Concerningly, this cost is expected to rise to R95,700 by 2030 and reach R177,200 by 2038.
Understanding the rapidly increasing cost of education is crucial, especially given the tough economic environment South Africans face in 2024, which has started to bite parents—especially young families.
Curro noted in its financial results published in March that enrolment numbers showed that some parents are struggling due to the higher cost of living in South Africa.
The group said young families have been hit hard by the rampant hikes in the cost of living in South Africa, which has resulted in a reduction in the enrolments of learners in the youngest grades of primary schools.
Furthermore, a survey conducted by 1Life noted that 65% of parents were very worried about paying school fees in general.
According to Marnus Mostert, a franchise principal and financial adviser, navigating debt obligations in South Africa poses a significant challenge, especially given the prevailing high interest rates.

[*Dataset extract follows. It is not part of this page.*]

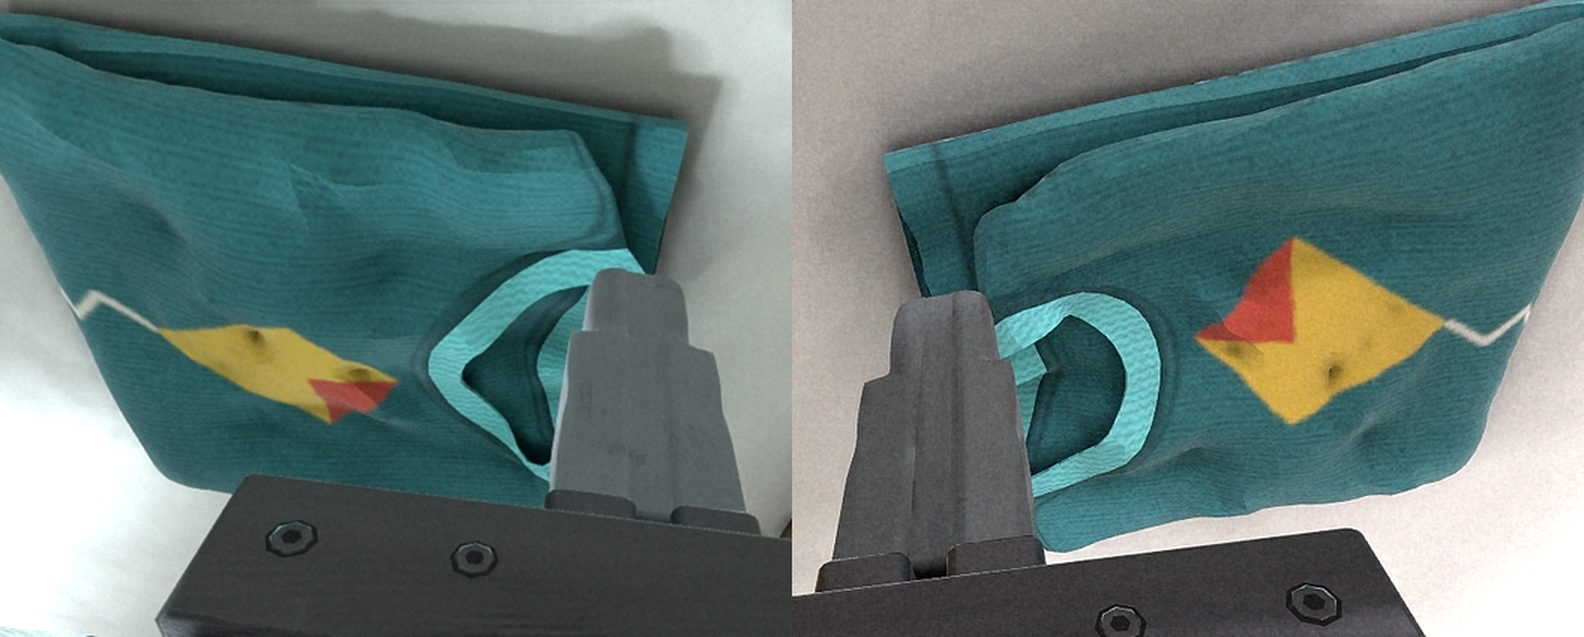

As a result, he added that individuals, including parents, find themselves halting education payments to address pressing debt concerns.
“This short-term solution, however, overlooks the plethora of strategies available to manage debt while still pursuing essential financial objectives like education,” said Mostert.
He stressed that the longer you wait to start saving for your children’s education expenses, the harder it will be.
To illustrate this, Mostert showed the escalating monthly payments required to afford a 3-year degree considering university fees in 2024—as estimated by Old Mutual—and how hard it gets the longer you wait.
Age of child when you start saving | Monthly instalment needed | Investment value now |
---|---|---|
0 | R1 118 | R199 801 |
5 | R1 414 | R190 802 |
10 | R2 097 | R182 209 |
15 | R5 100 | R174 003 |
Mostert’s calculations show that saving just over R1,000 a month from when the child is born will build to almost R200,000—which could comfortably cover three years’ tuition fees and any miscellaneous expenses.
However, if you wait until your child is 15 years old, the monthly instalments needed quadruple, and the value drops to R174,000.
While both scenarios come close in value, the latter of over R5,000 per month could put a family into trouble if the economy experiences any turmoil—much like South Africa and many other parts of the world after the Covid-19 pandemic.
“Budgeting, often underestimated, holds significant power, particularly for parents, as education gains increasing importance in society,” said Mostart.